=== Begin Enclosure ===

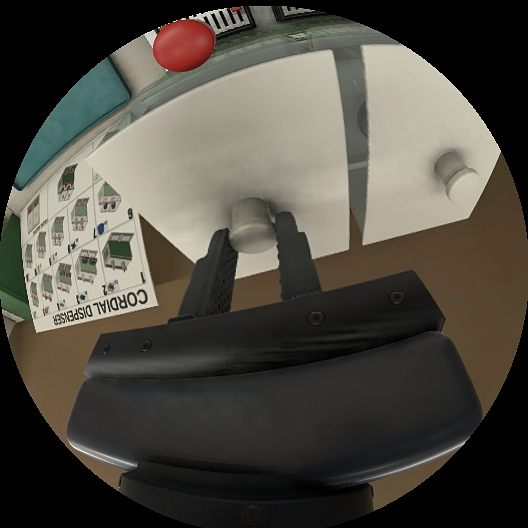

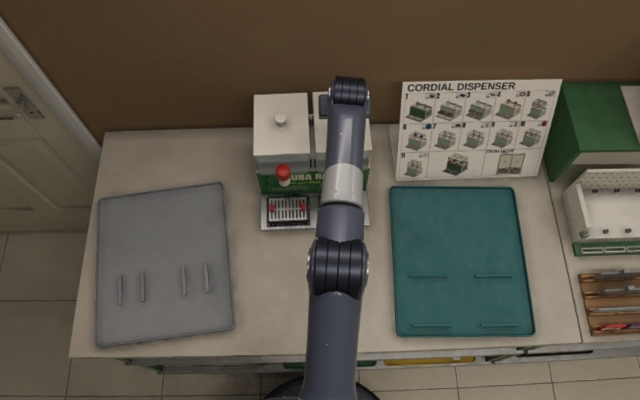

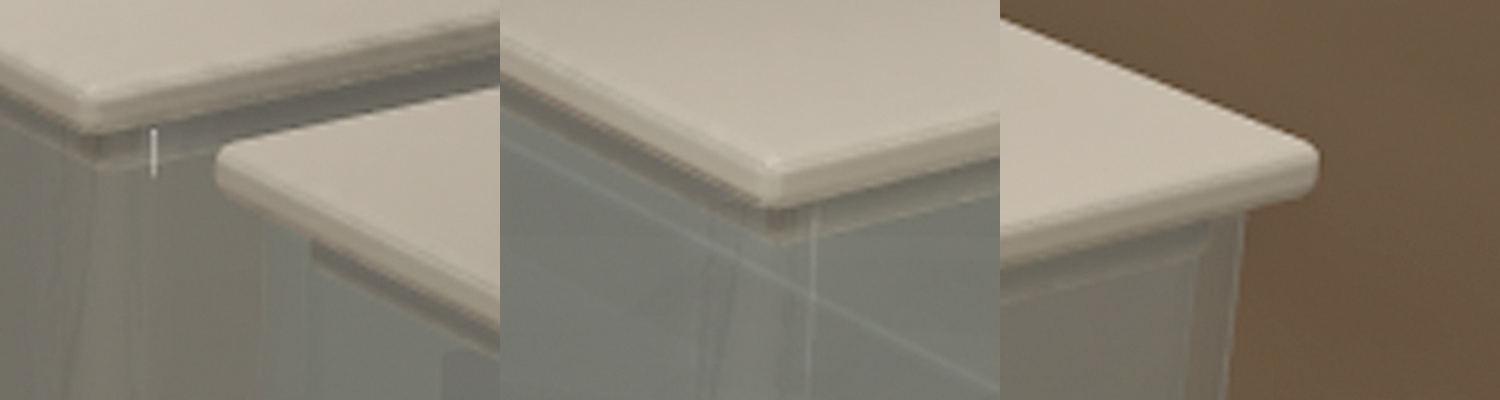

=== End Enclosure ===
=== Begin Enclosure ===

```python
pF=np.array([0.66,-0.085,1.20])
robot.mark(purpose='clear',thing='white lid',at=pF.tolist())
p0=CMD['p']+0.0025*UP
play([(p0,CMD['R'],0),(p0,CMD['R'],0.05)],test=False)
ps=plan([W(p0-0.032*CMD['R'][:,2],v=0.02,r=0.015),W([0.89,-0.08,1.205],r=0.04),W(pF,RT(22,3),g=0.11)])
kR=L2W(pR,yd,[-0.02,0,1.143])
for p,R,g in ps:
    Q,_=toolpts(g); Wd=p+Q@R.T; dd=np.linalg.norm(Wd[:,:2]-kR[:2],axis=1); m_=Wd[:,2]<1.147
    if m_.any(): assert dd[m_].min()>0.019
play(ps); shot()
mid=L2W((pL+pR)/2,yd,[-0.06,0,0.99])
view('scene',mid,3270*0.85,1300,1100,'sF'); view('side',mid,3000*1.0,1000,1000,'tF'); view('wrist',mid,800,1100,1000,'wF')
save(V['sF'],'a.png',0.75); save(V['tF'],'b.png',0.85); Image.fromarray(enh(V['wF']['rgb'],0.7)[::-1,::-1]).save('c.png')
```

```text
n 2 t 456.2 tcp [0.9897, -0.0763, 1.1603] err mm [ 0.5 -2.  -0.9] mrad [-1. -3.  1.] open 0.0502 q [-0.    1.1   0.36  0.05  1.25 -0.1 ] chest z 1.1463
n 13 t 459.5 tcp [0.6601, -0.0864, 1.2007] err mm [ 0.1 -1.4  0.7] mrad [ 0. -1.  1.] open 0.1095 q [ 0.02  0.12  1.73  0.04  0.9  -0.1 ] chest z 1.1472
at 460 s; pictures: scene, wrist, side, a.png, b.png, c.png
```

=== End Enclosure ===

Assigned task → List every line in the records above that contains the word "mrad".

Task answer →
n 2 t 456.2 tcp [0.9897, -0.0763, 1.1603] err mm [ 0.5 -2.  -0.9] mrad [-1. -3.  1.] open 0.0502 q [-0.    1.1   0.36  0.05  1.25 -0.1 ] chest z 1.1463
n 13 t 459.5 tcp [0.6601, -0.0864, 1.2007] err mm [ 0.1 -1.4  0.7] mrad [ 0. -1.  1.] open 0.1095 q [ 0.02  0.12  1.73  0.04  0.9  -0.1 ] chest z 1.1472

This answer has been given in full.